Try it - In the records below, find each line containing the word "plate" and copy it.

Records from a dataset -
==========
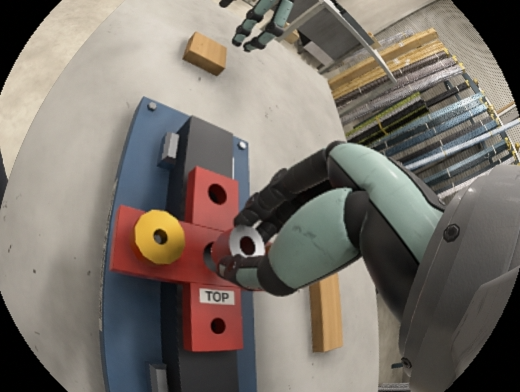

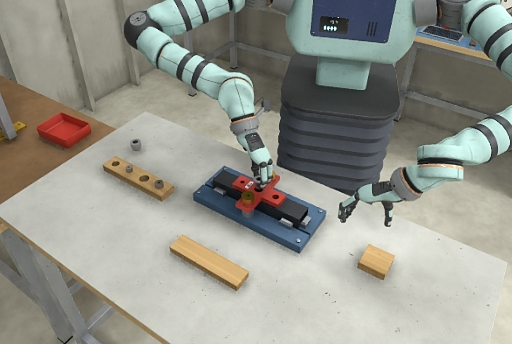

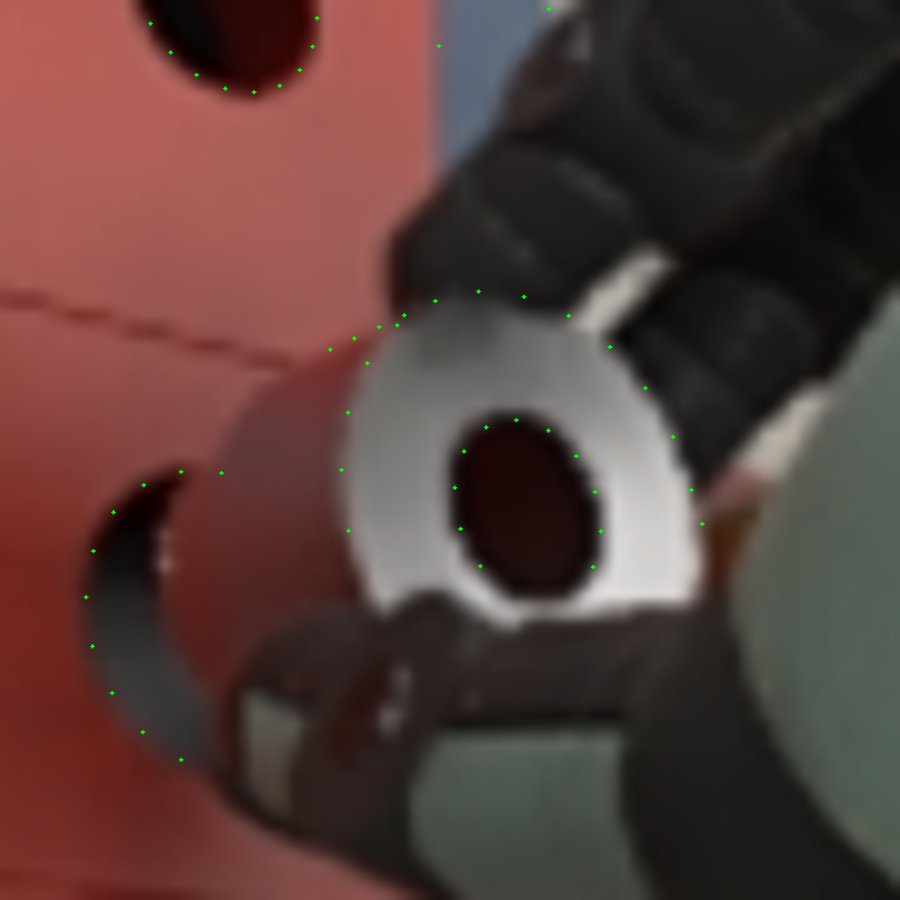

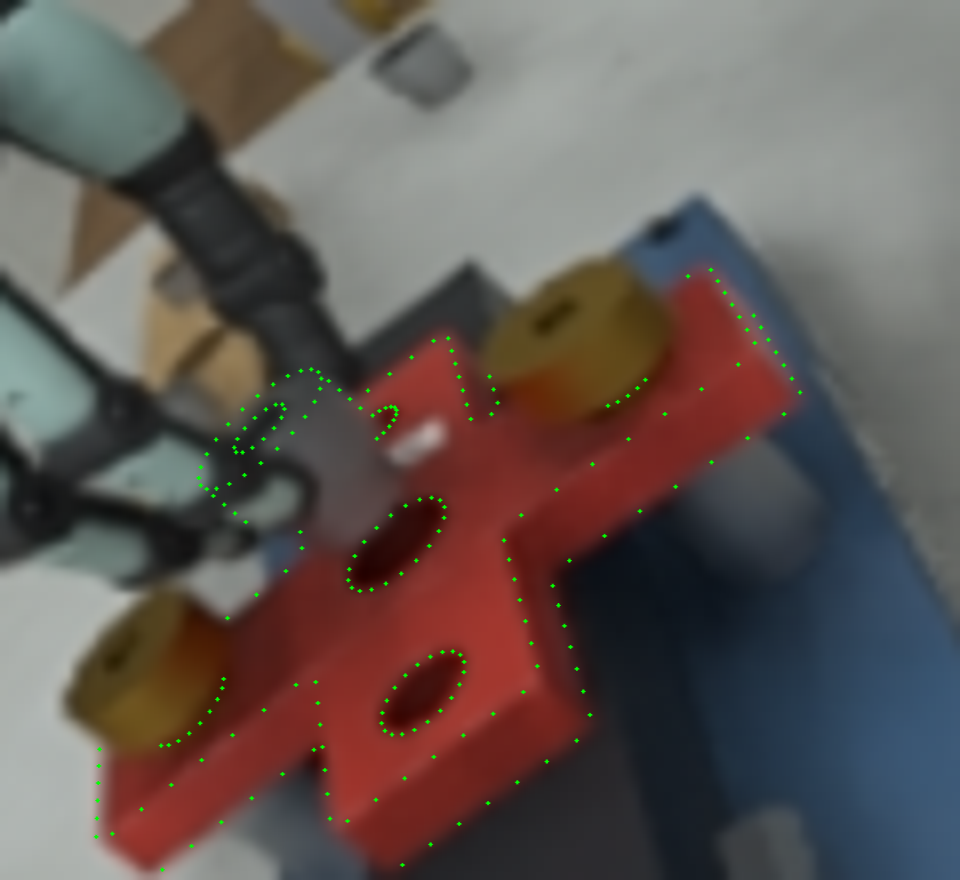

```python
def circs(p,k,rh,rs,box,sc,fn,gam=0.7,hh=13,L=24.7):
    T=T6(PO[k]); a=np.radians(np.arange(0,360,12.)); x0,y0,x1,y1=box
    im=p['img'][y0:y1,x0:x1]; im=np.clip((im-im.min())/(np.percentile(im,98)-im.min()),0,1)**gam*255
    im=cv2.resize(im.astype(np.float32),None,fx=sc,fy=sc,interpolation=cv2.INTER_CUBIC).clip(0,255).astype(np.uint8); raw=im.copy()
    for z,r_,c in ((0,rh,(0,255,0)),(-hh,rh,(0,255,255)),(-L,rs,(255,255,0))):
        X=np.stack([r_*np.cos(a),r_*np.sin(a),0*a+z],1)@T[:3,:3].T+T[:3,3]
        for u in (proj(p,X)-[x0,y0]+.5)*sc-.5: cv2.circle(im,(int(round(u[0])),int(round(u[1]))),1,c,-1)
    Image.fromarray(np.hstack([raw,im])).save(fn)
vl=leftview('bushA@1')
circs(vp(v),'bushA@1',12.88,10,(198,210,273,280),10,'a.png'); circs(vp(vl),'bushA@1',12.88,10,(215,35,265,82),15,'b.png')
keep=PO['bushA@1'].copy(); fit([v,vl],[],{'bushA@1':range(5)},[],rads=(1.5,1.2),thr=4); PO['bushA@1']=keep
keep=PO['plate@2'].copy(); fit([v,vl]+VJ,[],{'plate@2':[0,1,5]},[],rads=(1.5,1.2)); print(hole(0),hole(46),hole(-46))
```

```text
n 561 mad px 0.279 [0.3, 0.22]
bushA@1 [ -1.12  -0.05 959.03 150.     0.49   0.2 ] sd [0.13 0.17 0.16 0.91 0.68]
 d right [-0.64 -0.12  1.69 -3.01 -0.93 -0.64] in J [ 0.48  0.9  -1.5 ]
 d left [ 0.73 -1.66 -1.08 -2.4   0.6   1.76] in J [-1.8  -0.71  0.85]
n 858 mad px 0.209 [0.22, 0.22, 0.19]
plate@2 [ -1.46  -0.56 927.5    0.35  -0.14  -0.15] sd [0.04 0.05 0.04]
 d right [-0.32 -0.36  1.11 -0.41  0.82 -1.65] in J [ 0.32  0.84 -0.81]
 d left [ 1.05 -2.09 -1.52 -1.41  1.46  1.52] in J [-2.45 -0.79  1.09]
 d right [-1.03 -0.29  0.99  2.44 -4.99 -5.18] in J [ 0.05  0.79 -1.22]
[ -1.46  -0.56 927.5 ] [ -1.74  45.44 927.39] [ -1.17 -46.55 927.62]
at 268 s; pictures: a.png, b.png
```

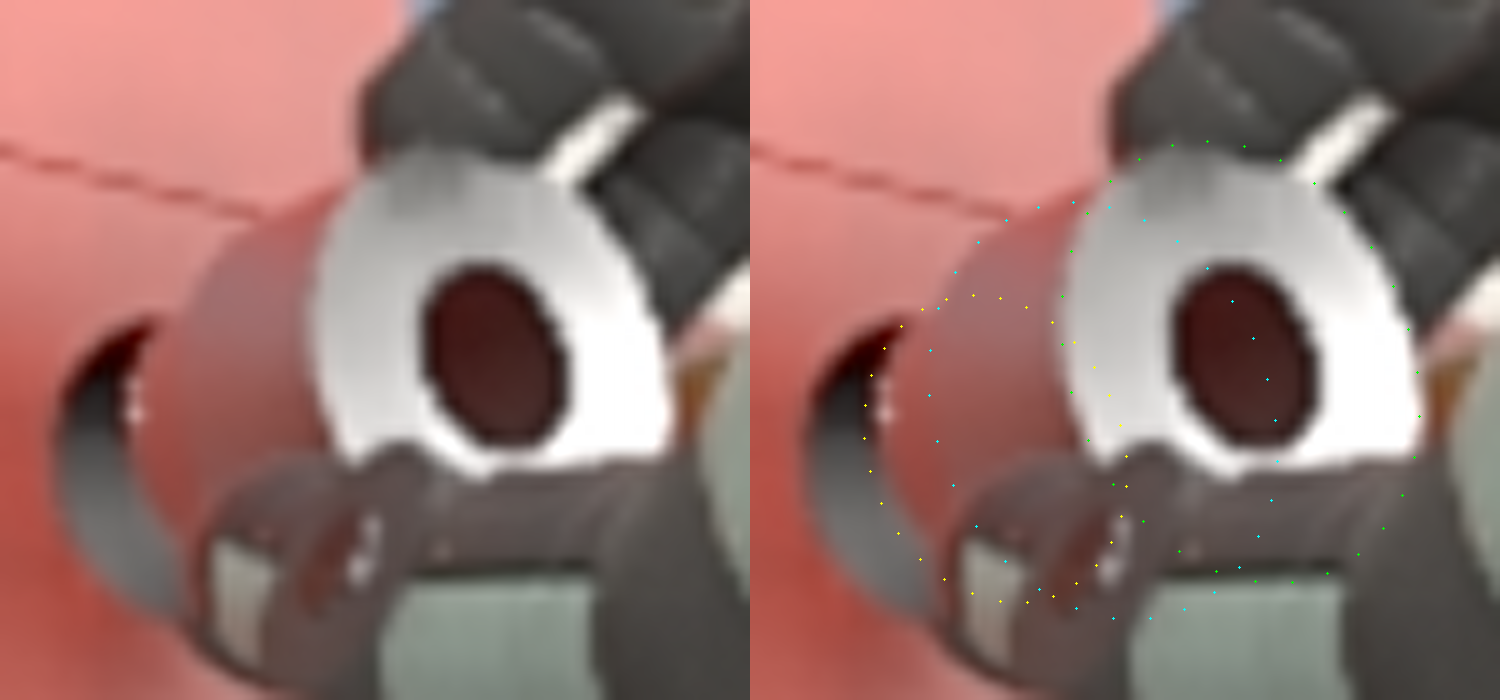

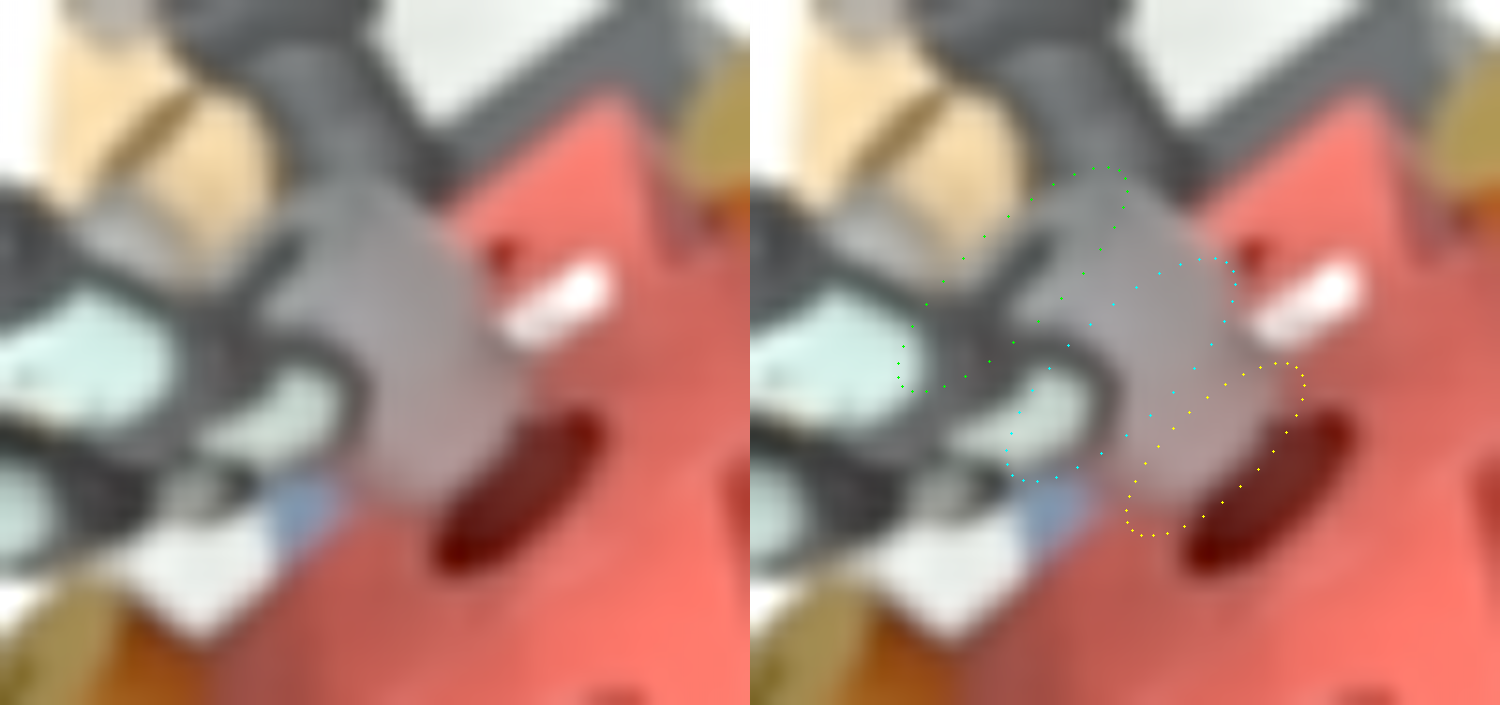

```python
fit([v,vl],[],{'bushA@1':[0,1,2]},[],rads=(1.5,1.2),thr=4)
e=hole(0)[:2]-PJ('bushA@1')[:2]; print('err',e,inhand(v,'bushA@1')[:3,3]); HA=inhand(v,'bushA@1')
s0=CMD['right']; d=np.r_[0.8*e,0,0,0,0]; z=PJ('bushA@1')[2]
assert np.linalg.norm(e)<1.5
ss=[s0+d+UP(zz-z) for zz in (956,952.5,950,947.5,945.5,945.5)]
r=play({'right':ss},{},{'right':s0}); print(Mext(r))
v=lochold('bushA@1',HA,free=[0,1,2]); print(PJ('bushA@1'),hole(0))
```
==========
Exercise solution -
keep=PO['plate@2'].copy(); fit([v,vl]+VJ,[],{'plate@2':[0,1,5]},[],rads=(1.5,1.2)); print(hole(0),hole(46),hole(-46))
plate@2 [ -1.46  -0.56 927.5    0.35  -0.14  -0.15] sd [0.04 0.05 0.04]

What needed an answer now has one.